Cruzar miradas por encima de la laptop mientras dos personas toman agua frutada servida de un bidón de vidrio helado fue cool cuando comenzó su auge hace unos 5 años. Hoy es normal, o un detalle más, pero no el motivo por el que eventualmente dejaré mi querida oficina, un “coworking artesanal”, co-alquilada con otras dos pymes, en una calle miraflorina donde las señoras de alcurnia van de incógnitas a empeñar las joyas familiares.
El coworking “™” es una manifestación más de la economía colaborativa o sharing economy, que tiene su correlato en otras prácticas trendy incipientes en nuestra sociedad o ya totalmente internalizadas en varios segmentos: alquilar una bicicleta o un scooter por minutos, ir en taxi de app a todas partes incluso haciendo carpool, comprar un departamento chico asumiendo que compartiremos la terraza, el patio y una extensión de nuestra sala con una rotación de vecinos, alquilar un departamento con room mates, y hasta el tener varias parejas en paralelo consenso en una suerte de economía colaborativa de la sexoafectividad, todo lo cual proviene de la otra cara de la moneda de una generación forzada a compartir para poder acceder a la mitad de experiencias y propiedades que sus padres tuvieron a su edad. Lo que tiene de nuevo el coworking es que personas de veintimuchos a cuarentipocos están invirtiendo en un lugar para producir con bienestar en una cultura urbana que nos acerca a vivir para trabajar.
La dimensión más conocida y tangible del coworking es la dimensión física del espacio de oficinas compartidas, y luego está la dimensión social de la práctica de constante articulación y desarticulación de equipos humanos (table partnerships, hot desks, etc.). Ese compartir a la fuerza ha reestructurado nuestro cerebro, y viceversa. Trans-organización e inter-organizaciones, de acuerdo a las necesidades de proyectos muy específicos en un contexto de mergings corporativos millonarios en paralelo a atomizaciones constantes y diversas lideradas por líderes del mercado que apuestan por la pyme. El co-trabajo, la co-creación, el colaborativismo sin barreras en todos nuestros productos.
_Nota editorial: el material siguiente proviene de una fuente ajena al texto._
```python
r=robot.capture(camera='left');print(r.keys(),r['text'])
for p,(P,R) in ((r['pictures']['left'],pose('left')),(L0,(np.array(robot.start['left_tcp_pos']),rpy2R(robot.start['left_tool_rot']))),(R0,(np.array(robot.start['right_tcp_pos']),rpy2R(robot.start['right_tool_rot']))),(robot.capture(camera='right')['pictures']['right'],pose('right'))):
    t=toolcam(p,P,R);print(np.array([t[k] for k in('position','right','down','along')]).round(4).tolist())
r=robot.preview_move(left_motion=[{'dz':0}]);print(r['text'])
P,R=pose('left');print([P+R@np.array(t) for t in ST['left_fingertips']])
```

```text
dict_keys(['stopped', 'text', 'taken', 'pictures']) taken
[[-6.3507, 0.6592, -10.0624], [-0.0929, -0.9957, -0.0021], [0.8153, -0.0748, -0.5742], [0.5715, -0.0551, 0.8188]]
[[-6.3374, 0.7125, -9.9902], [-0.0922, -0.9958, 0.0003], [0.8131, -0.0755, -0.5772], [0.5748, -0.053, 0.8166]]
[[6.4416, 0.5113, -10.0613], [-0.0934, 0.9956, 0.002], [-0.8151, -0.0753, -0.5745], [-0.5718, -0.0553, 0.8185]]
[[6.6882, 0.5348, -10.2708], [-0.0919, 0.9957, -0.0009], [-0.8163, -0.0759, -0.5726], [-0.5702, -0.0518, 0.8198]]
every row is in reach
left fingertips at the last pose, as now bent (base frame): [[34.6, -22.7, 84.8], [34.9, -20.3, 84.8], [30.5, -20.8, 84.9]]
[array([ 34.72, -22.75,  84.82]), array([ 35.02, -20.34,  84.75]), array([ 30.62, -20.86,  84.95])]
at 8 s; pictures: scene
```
Estas dos dimensiones se relacionan entre sí cuando se convierten en cultura laboral: la puesta en marcha del mindset ágil, de co-creación constante sin jerarquías, desechando malas prácticas asociadas a la rigidez de roles, optimizando tiempos contrarreloj, y capitalizando la incertidumbre en alternativas.
¿Por qué pasar a un espacio de “coworking trademark”? Resulta que no es (tanto) por el refresh de imagen de la dimensión espacial, tan relevante para las corporaciones que se mudan a pisos enteros, o los ex corporativos que emprenden luego de décadas en un puesto. Para los nuevos usuarios independientes Viejennials no es así: hace tiempo que networkeamos en cualquier pasillo, hacemos yoga o abrimos una cerveza a las 3. Por lo que invertiríamos es pasar a un nuevo espacio, saneado por ese upgrade corporativo, dónde vivir la dimensión social ágil de nuestros negocios resignificada con el “co” que importa: co-crear, co-trabajar.